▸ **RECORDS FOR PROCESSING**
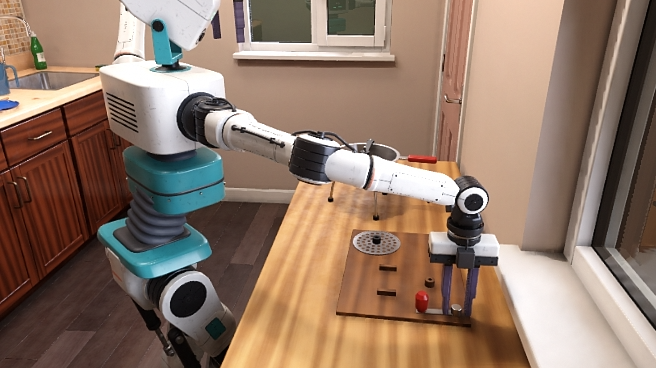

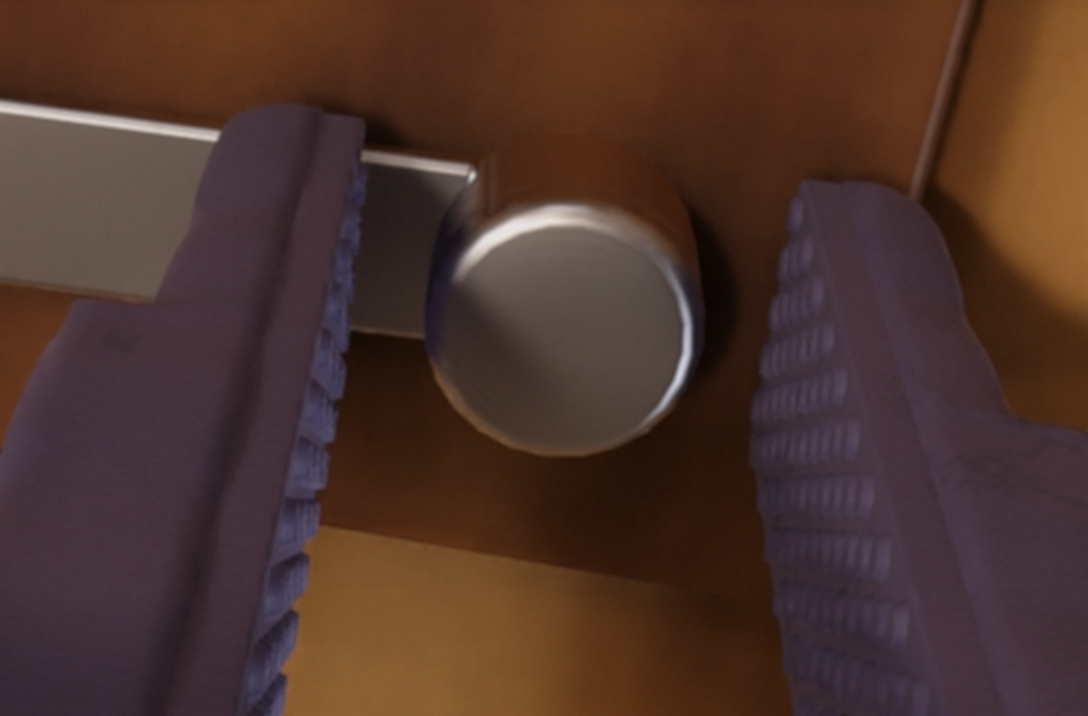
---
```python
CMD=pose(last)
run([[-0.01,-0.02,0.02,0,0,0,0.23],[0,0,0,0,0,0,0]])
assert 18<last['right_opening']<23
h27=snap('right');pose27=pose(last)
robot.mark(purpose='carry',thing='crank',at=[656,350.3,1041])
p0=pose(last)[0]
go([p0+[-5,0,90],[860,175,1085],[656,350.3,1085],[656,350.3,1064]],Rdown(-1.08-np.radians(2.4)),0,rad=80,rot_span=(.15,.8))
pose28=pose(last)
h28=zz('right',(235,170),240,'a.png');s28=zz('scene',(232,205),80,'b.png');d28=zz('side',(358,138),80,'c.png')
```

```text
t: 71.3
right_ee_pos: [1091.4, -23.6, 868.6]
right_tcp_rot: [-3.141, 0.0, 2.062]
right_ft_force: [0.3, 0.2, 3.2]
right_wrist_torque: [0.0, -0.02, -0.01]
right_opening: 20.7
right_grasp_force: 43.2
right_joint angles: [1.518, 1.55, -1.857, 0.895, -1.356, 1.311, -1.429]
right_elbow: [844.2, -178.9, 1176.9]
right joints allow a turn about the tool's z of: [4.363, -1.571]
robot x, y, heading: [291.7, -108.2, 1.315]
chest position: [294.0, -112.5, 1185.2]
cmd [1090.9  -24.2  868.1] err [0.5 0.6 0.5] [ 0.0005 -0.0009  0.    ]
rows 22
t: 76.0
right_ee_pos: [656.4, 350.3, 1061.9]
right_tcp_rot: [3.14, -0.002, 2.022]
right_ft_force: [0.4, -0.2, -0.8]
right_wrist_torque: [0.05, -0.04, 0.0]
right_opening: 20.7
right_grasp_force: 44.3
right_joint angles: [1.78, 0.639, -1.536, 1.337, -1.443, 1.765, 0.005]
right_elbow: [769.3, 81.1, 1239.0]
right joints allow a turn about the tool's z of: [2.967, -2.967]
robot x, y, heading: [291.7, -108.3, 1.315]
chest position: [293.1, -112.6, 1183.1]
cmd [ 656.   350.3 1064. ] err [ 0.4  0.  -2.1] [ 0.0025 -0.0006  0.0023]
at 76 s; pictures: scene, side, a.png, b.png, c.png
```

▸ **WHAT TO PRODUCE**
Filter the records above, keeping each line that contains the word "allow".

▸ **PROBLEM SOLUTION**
right joints allow a turn about the tool's z of: [4.363, -1.571]
right joints allow a turn about the tool's z of: [2.967, -2.967]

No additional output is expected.